La autora logra construir escenas fuertemente humanas donde la crueldad y la ternura se entrelazan. Zoé Valdés escribe desde lo sensorial; si no lo padece no lo narra. Todo cuenta, todo está vivo y es urgente: el roce de una chaqueta, el rasgar de las cuerdas de una guitarra rabiosa o las olas del malecón que se levantan para comerse a la ciudad o a una muchacha.
¿Qué les queda a esos jóvenes? Ron con trifluoperazina para enajenarse ante la angustia de que llegue la noche, otra vez, como siempre, y de que no cambie nada; un vacío en el pecho mientras en la radio se escucha el programa Nocturno, como una puerta a melancolías sin fondo.
“Éramos tan niños, y ya tan perseguidos y fatigados, huíamos hacia los lugares más improbables”, escribe Zoé hacia el final. ¿Con qué soñaban esos jóvenes? Algunos dejaron de soñar. Muchos querían escapar. Y la historia se repite hasta hoy, con distintas capas de hastío.
La novela En La Habana nunca hace frío es un golpe contundente de tristeza y de amor. Es una ventana a ese boom del rock cubano y vetado de los años 70, ese que conocimos después, cuando les fueron abriendo ciertas puertas, no sin recelo.
El libro se articula también como una gran venganza, un homenaje a tantas almas pisoteadas, donde se podrán ver reflejados todos los que alguna vez han pagado el precio de ser libres.
Más sobre la autora
Zoé Valdés (La Habana, 1959), escritora de poesía, novela y guiones cinematográficos, ingresó en la Facultad de Filología de la Universidad de La Habana, y entre 1984 y 1988 formó parte de la Delegación de Cuba ante la Unesco en París. Tras regresar, comenzó a ganarse la vida como guionista y luego fue subdirectora de la revista Cine Cubano.

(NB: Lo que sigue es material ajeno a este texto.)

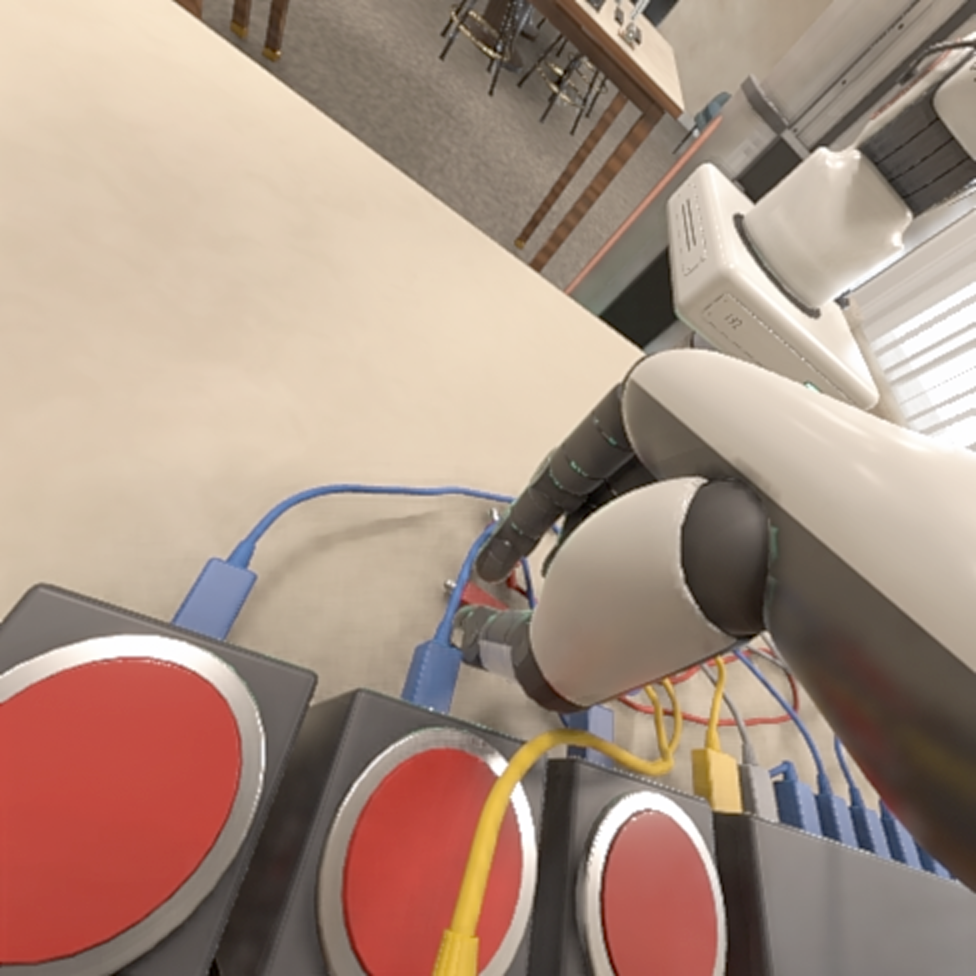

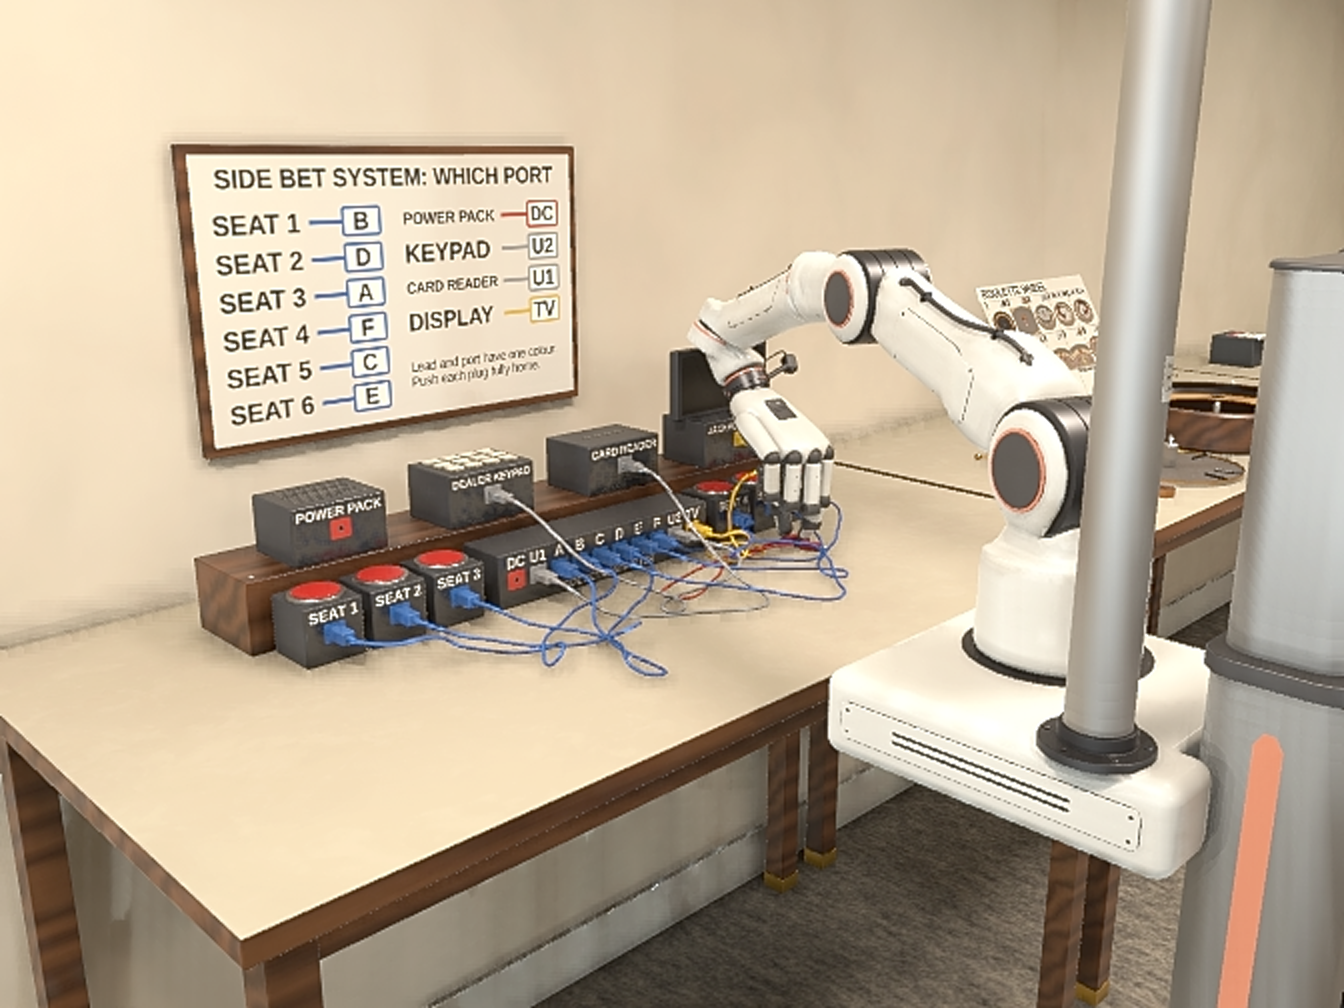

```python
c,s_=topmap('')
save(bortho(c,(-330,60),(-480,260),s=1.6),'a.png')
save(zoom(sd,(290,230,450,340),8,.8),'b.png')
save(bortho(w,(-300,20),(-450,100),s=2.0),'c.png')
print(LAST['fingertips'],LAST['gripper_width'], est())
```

En 1995, invitada a unas jornadas sobre José Martí en París, pidió asilo político. Sangre azul fue su primera novela, género que más ha cultivado aunque sin abandonar la lírica; ha editado también literatura infantil. Entre sus galardones destacan el Fernando Lara de Novela por Lobas de mar, el Azorín por La mujer que llora y el Jaén de Novela por La casa del placer (Almuzara, 2019). Ha sido tres veces finalista al Médicis Extranjero en Francia, y del Premio Planeta con Te di la vida entera.
Fue redactora jefe de la revista de arte ARS Magazine (EEUU) y colabora en publicaciones como El País, El Mundo, El Semanal, Qué leer, Elle, Vogue, Le Monde, Libération, Le Nouvel Observateur o El Universal de Caracas. Jurado de prestigiosos certámenes literarios, además de escribir guiones ha codirigido un cortometraje —"Caricias de Oshún"— y ha sido miembro del Gran Jurado del Festival de Cannes. Su obra ha sido traducida a numerosos idiomas. En La intensa vida (Berenice, 2022) recogió parte de sus experiencias vitales.